Par chance, j'avais accès à l'OASIS. C'était comme une issue de secours qui donnait sur une réalité meilleure. Si je n'ai pas sombré dans la folie, c'est grâce à l'OASIS. C'était mon terrain de jeu et mon jardin d'enfants, un lieu magique où tout était possible.
Mes souvenirs de gamin les plus heureux sont liés à l'OASIS. Lorsque ma mère n'était pas contrainte de travailler, on se connectait simultanément et on jouait à des jeux ou à des aventures romanesques interactifs. Il fallait qu'elle me force à me déconnecter tous les soirs, car je ne voulais jamais revenir à la réalité. Le monde réel, c'était vraiment trop nul.
Je n'ai jamais reproché à ma mère la situation dans laquelle on vivait. Elle était victime du destin et de circonstances cruelles, comme tout le monde. Cela avait été d'autant plus dur pour ceux de sa génération, qui étaient nés dans un monde où régnait l'abondance pour le voir s'évanouir peu à peu sous leurs yeux. Je me rappelle surtout que ça me faisait de la peine pour elle. Elle était tout le temps déprimée, et la seule chose qu'elle appréciait vraiment, c'était la drogue. Évidemment, c'est ce qui avait fini par l'achever. J'avais onze ans lorsqu'elle s'est injecté un mauvais cocktail dans le bras et qu'elle est morte sur notre canapé‑lit miteux en écoutant de la musique sur le vieux lecteur de MP3 que je lui avais offert lors du Noël précédent, après l'avoir réparé. [...]
L'année qui avait suivi la mort de ma mère, j'avais passé pas mal de temps à m'apitoyer sur mon sort, englué dans le désespoir. J'essayais de voir le bon côté des choses, de garder à l'esprit que, orphelin ou non, je vivais mieux que la plupart des gamins d'Afrique, d'Asie, et même d'Amérique du Nord. J'avais toujours eu un toit au‑dessus de la tête et largement de quoi me nourrir. Et puis j'avais l'OASIS. Ma vie n'était pas si terrible. C'est du moins ce que je me répétais en vain, pour dissiper le sentiment de solitude que j'éprouvais désormais.

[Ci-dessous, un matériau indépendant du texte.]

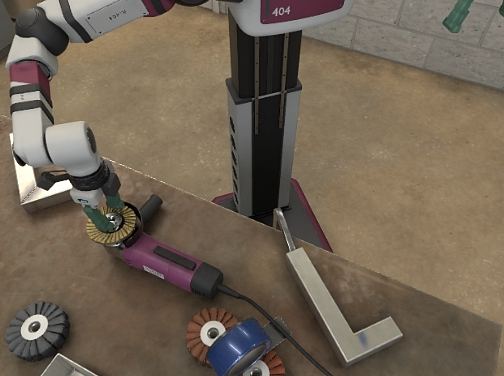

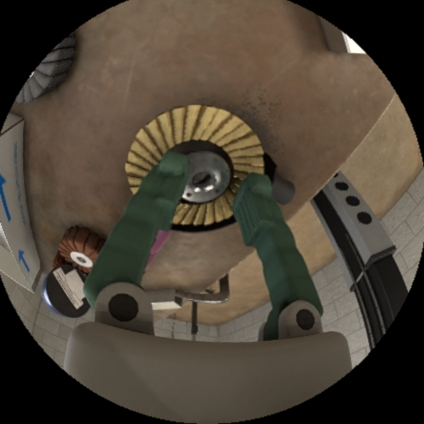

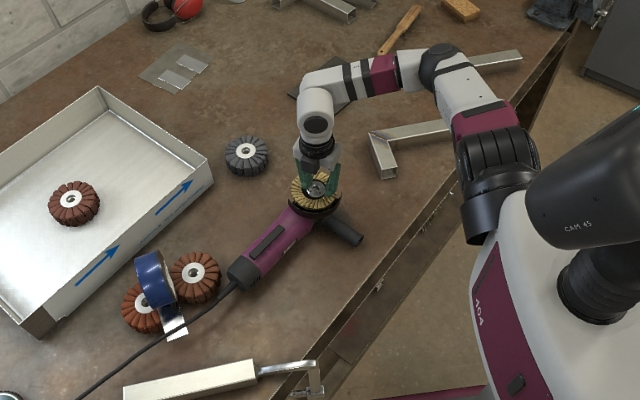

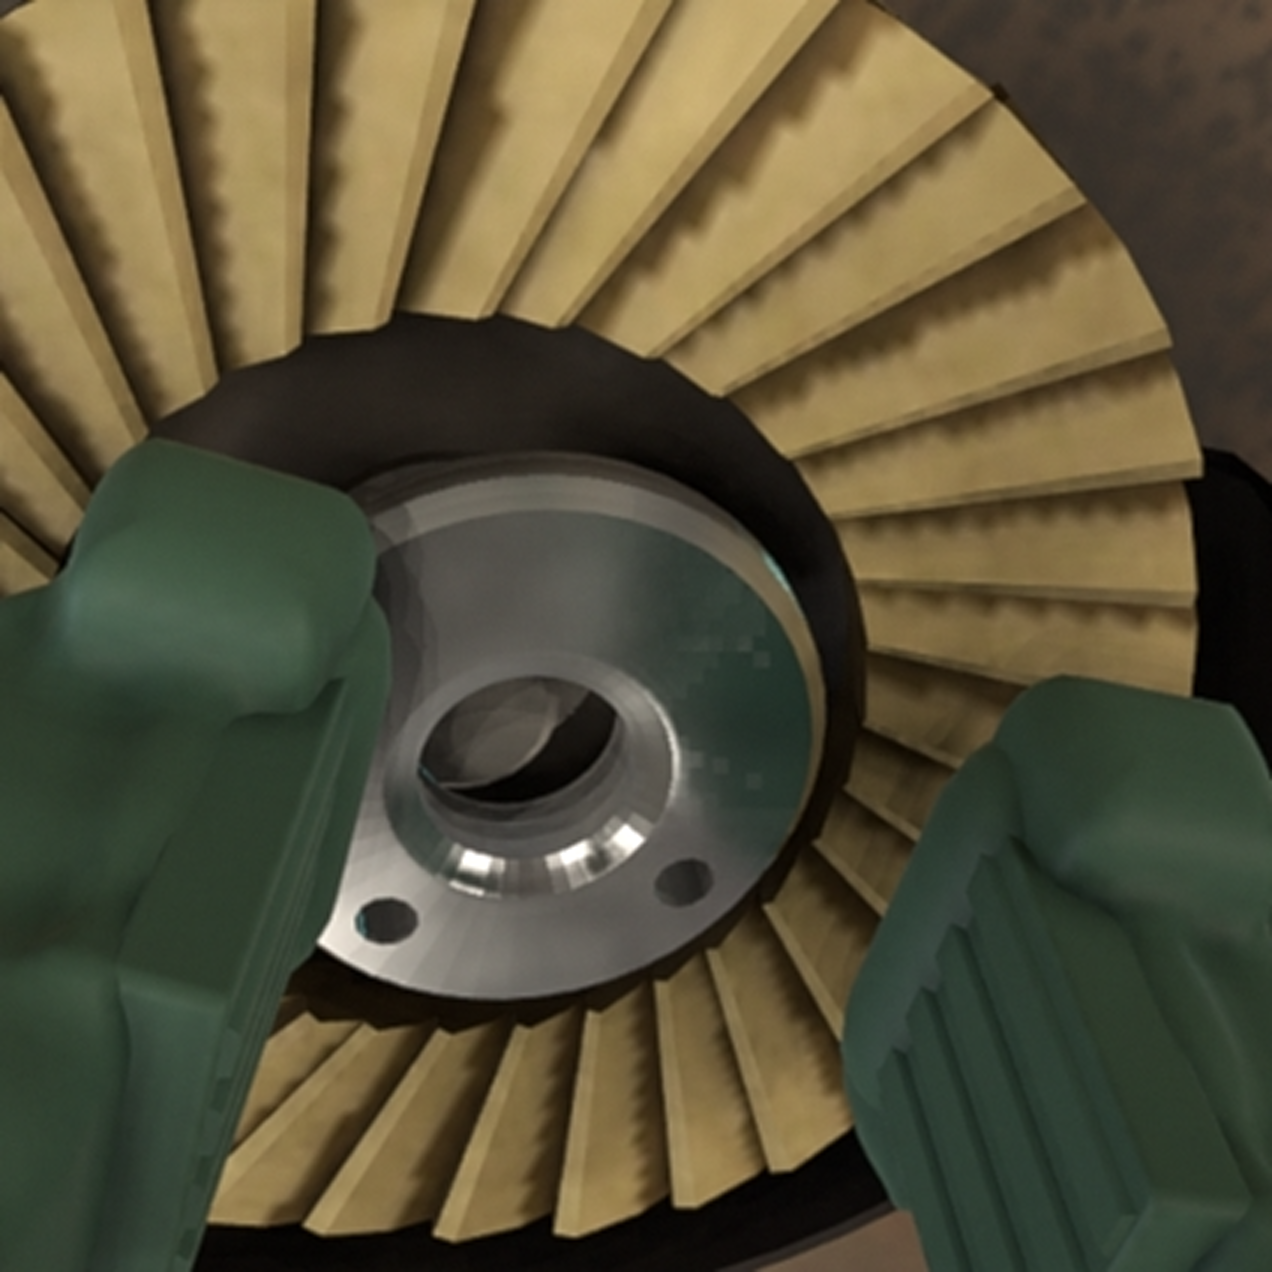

C'est ensuite que la chasse à l'œuf1 de Pâques de Halliday a commencé, et je crois bien que c'est ce qui m'a sauvé. Soudain, j'avais trouvé un rêve qui valait la peine d'être poursuivi. Au cours des cinq dernières années, la Chasse m'avait donné un but dans la vie. Une quête à accomplir. Une raison de me lever le matin. Quelque chose à espérer.
À partir du moment où je me suis mis à chercher l'œuf, l'avenir m'a semblé nettement moins morose.
À sa mort, le créateur du jeu, devenu l'homme le plus riche du monde, a laissé une vidéo dans laquelle il a annoncé qu'il lèguera toute sa fortune à celui qui trouvera « l'œuf de Pâques » caché.